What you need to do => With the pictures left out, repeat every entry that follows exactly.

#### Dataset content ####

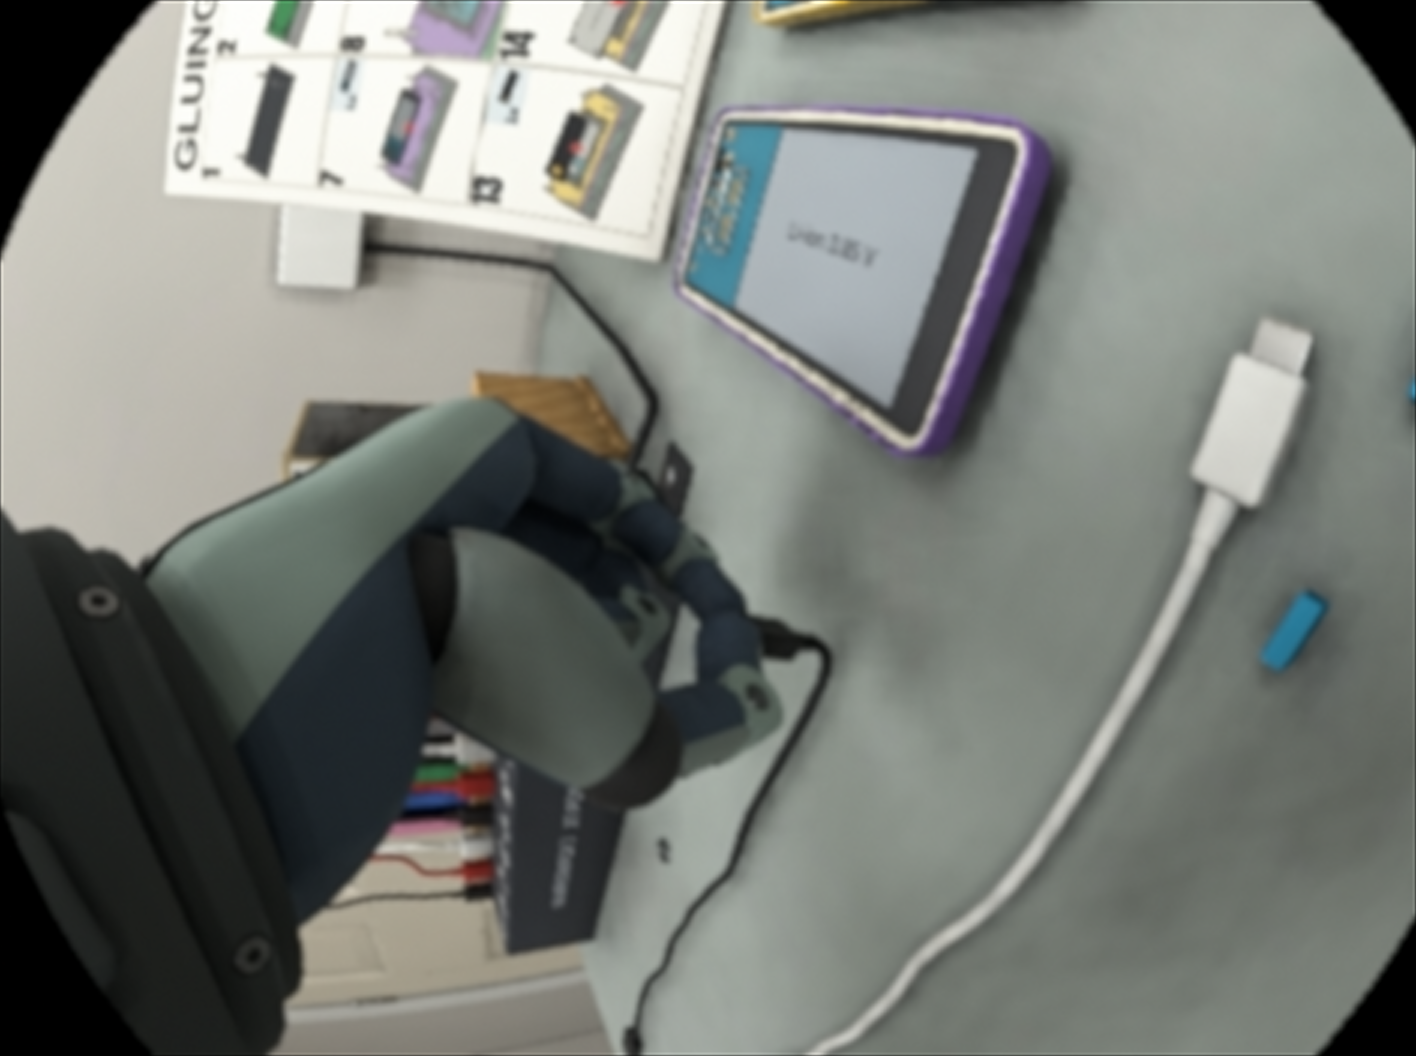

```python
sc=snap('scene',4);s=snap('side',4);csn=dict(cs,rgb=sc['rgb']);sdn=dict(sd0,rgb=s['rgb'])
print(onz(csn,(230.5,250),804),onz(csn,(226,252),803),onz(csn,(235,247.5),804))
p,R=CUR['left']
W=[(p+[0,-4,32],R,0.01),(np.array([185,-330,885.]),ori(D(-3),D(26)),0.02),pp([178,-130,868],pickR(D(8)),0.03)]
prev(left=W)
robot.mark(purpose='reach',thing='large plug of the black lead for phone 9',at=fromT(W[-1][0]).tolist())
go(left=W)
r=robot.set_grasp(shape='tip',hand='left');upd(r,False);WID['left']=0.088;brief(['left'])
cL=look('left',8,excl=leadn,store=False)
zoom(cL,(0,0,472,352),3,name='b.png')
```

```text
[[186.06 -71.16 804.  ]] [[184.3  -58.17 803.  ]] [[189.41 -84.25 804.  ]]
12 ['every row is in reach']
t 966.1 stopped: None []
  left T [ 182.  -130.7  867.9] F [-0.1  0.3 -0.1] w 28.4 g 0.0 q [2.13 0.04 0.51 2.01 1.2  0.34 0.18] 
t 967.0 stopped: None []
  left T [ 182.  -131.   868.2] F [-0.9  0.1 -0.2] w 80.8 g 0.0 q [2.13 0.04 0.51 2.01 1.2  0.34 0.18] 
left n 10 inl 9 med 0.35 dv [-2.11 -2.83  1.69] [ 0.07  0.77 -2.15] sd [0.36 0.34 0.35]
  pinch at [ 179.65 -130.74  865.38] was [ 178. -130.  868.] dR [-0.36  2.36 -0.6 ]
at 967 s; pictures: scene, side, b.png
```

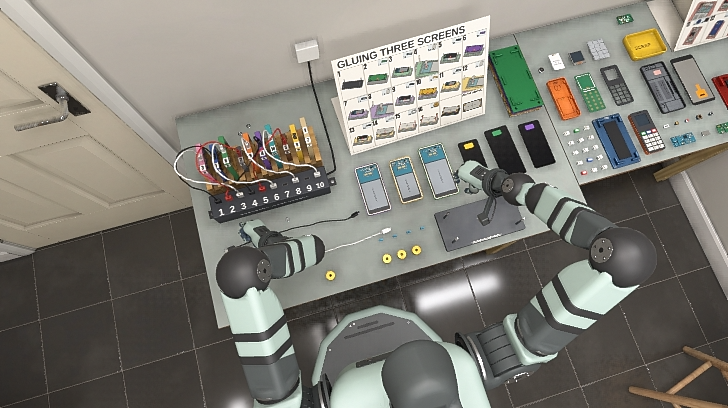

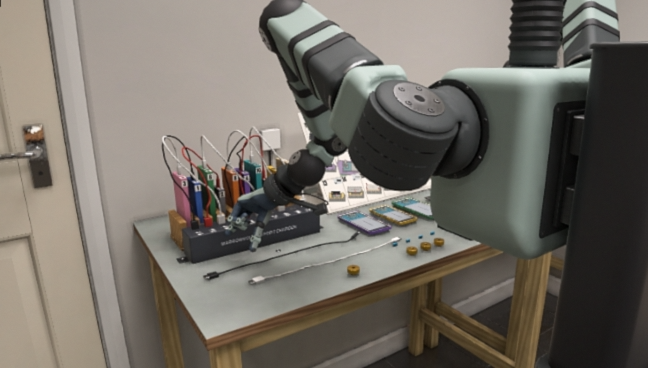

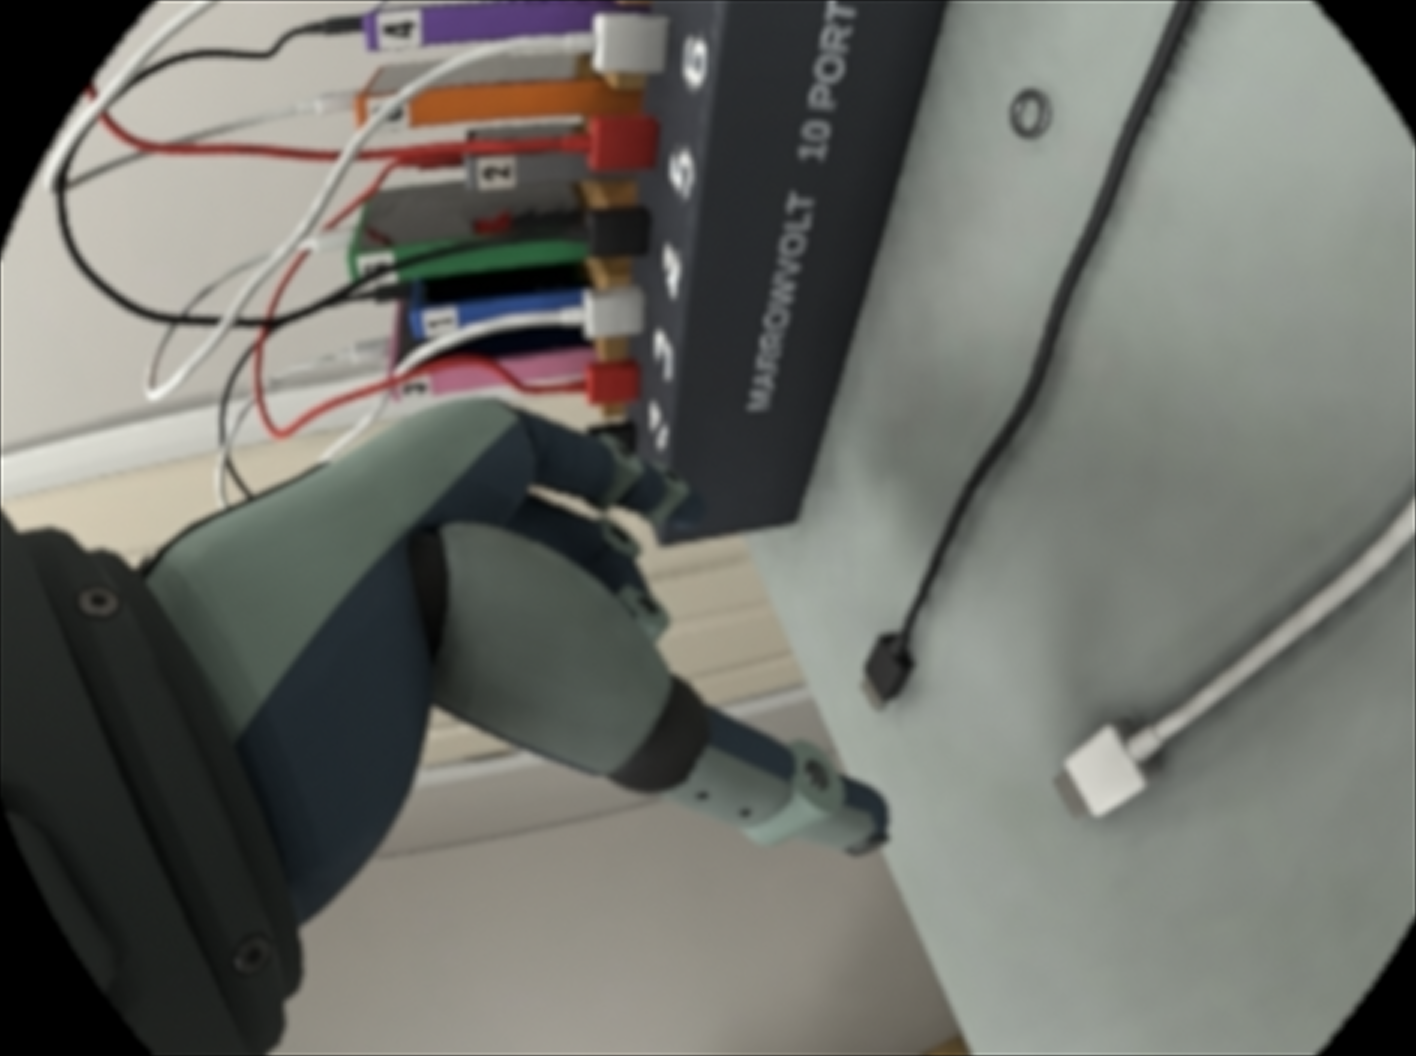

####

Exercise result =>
```python
sc=snap('scene',4);s=snap('side',4);csn=dict(cs,rgb=sc['rgb']);sdn=dict(sd0,rgb=s['rgb'])
print(onz(csn,(230.5,250),804),onz(csn,(226,252),803),onz(csn,(235,247.5),804))
p,R=CUR['left']
W=[(p+[0,-4,32],R,0.01),(np.array([185,-330,885.]),ori(D(-3),D(26)),0.02),pp([178,-130,868],pickR(D(8)),0.03)]
prev(left=W)
robot.mark(purpose='reach',thing='large plug of the black lead for phone 9',at=fromT(W[-1][0]).tolist())
go(left=W)
r=robot.set_grasp(shape='tip',hand='left');upd(r,False);WID['left']=0.088;brief(['left'])
cL=look('left',8,excl=leadn,store=False)
zoom(cL,(0,0,472,352),3,name='b.png')
```

```text
[[186.06 -71.16 804.  ]] [[184.3  -58.17 803.  ]] [[189.41 -84.25 804.  ]]
12 ['every row is in reach']
t 966.1 stopped: None []
  left T [ 182.  -130.7  867.9] F [-0.1  0.3 -0.1] w 28.4 g 0.0 q [2.13 0.04 0.51 2.01 1.2  0.34 0.18] 
t 967.0 stopped: None []
  left T [ 182.  -131.   868.2] F [-0.9  0.1 -0.2] w 80.8 g 0.0 q [2.13 0.04 0.51 2.01 1.2  0.34 0.18] 
left n 10 inl 9 med 0.35 dv [-2.11 -2.83  1.69] [ 0.07  0.77 -2.15] sd [0.36 0.34 0.35]
  pinch at [ 179.65 -130.74  865.38] was [ 178. -130.  868.] dR [-0.36  2.36 -0.6 ]
at 967 s; pictures: scene, side, b.png
```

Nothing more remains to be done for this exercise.